Two days later we get an email from our agency that they have a video.
The most precious 45 seconds of the week.
God is good friends. He is faithful, He is close to the brokenhearted. When I feel like I could crawl right out of my skin with worry for Everly He gently eases this mothers heart. Not only with pictures but a video.
He has shown up time and time again in this process. Right at the very moment I feel I am breaking, or I may not make it, or I may go crazy He is there and gently shows himself.
I get so overwhelmed with thoughts at times. Good thoughts, bad thoughts, confusing thoughts, untrusting thoughts.
When we started this process we needed about $16,000.00 to complete this adoption.

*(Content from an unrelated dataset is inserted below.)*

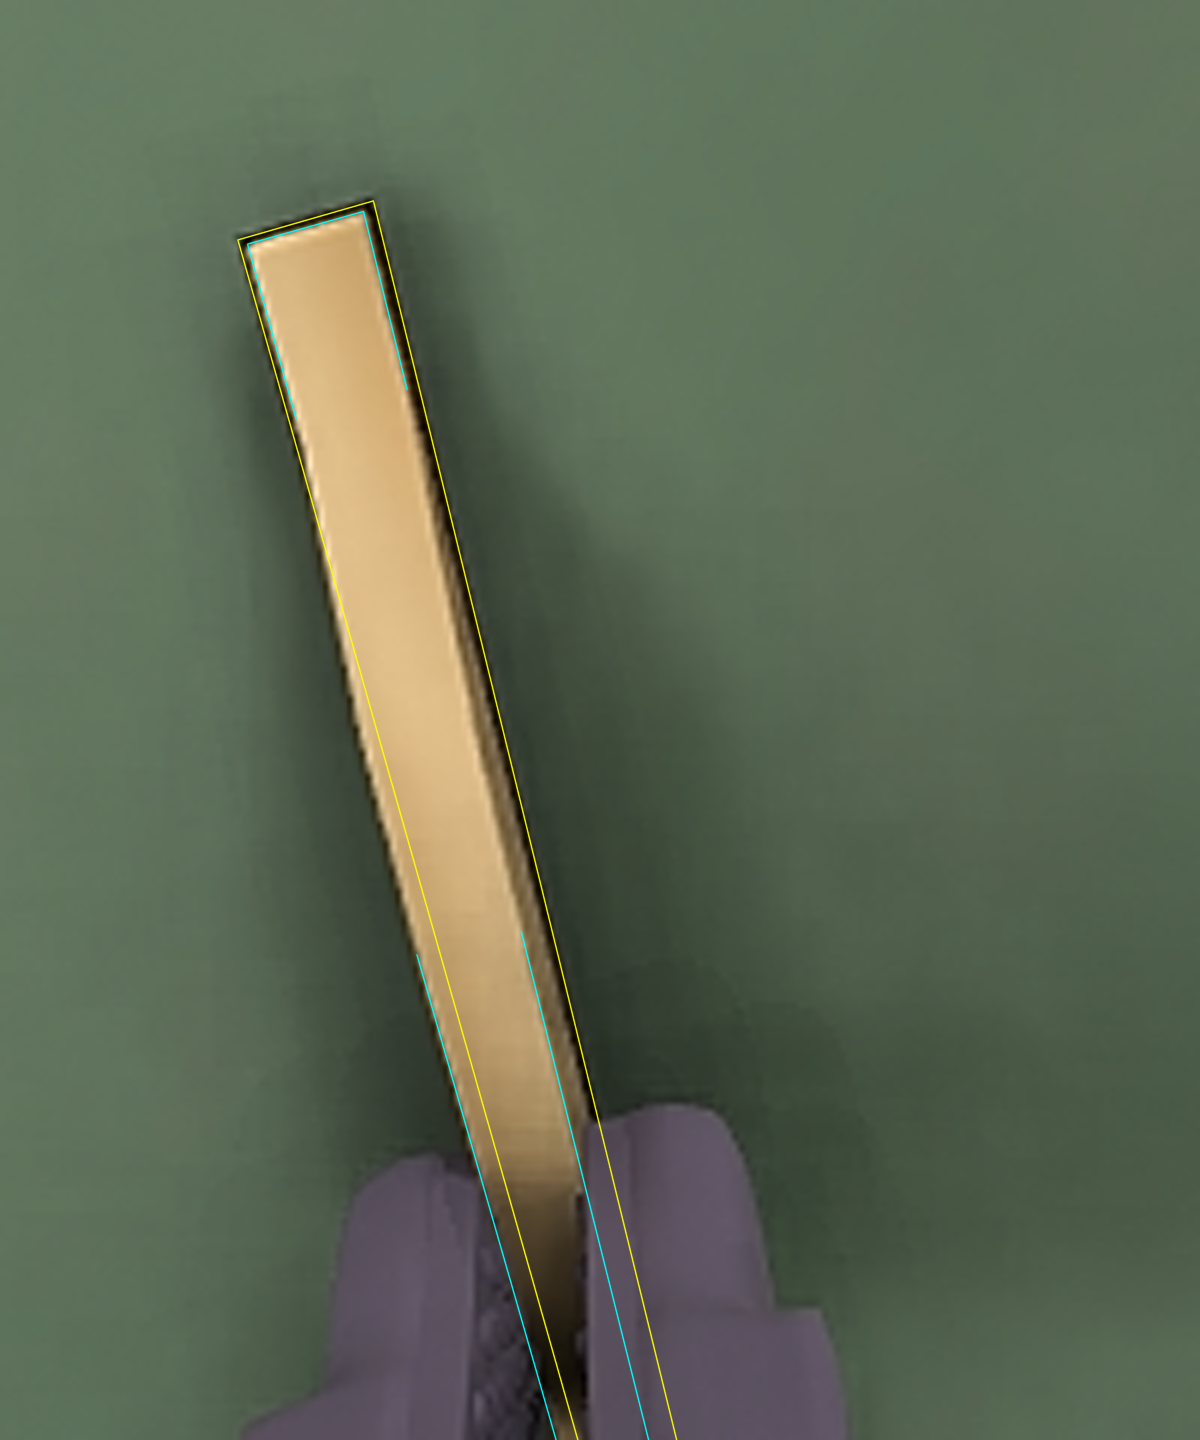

Yeah. So we just said, a few fundraisers, save like crazy and pray. That is all we could offer. But we were obedient.
We are roughly $2500.00 away from that $16,000.00 mark. We keep saving, we keep praying and we keep trusting.
I am thankful for the people that have made it their job to stand in this HUGE gap for our family. Friends that text and email with words of encouragement and prayers. Friends that have our Everly on their fridge, chalkboard, phone... praying over her safety and our finances.
I am just thankful this morning for a Father that loves me but also loves Everly even more. A Father that wants her home. I am thankful that we said yes to this precious girl. And that we are fighting for her. Yes, she only knows mandarin and only mandarin. We will get through it. She is 9 and has lived in an orphanage in Ch%^$ for 9 years. It is going to be hard. Her emotions will be all over the place and jetlag is going to suck. Integrating into a family of 6 is going to be weird and trying. She is going to grieve. We are going to grieve. It is going to be a hot mess up in here. Probably for a while actually. But we are going to be okay. The same great God that brought us together is also in it for the junky messy stuff. He specializes in redemption and brokenness. And in this creation of messiness he is already redeeming me. In my brokenness and ugliness he is fixing this heart of mine. Making old things new. Turning the sour sweet. I am honored to be stretched and molded. Plucked out of the comfortable and into the unsure. In grieving their past we all grieve. In looking to the sun, we are all warmed and refreshed.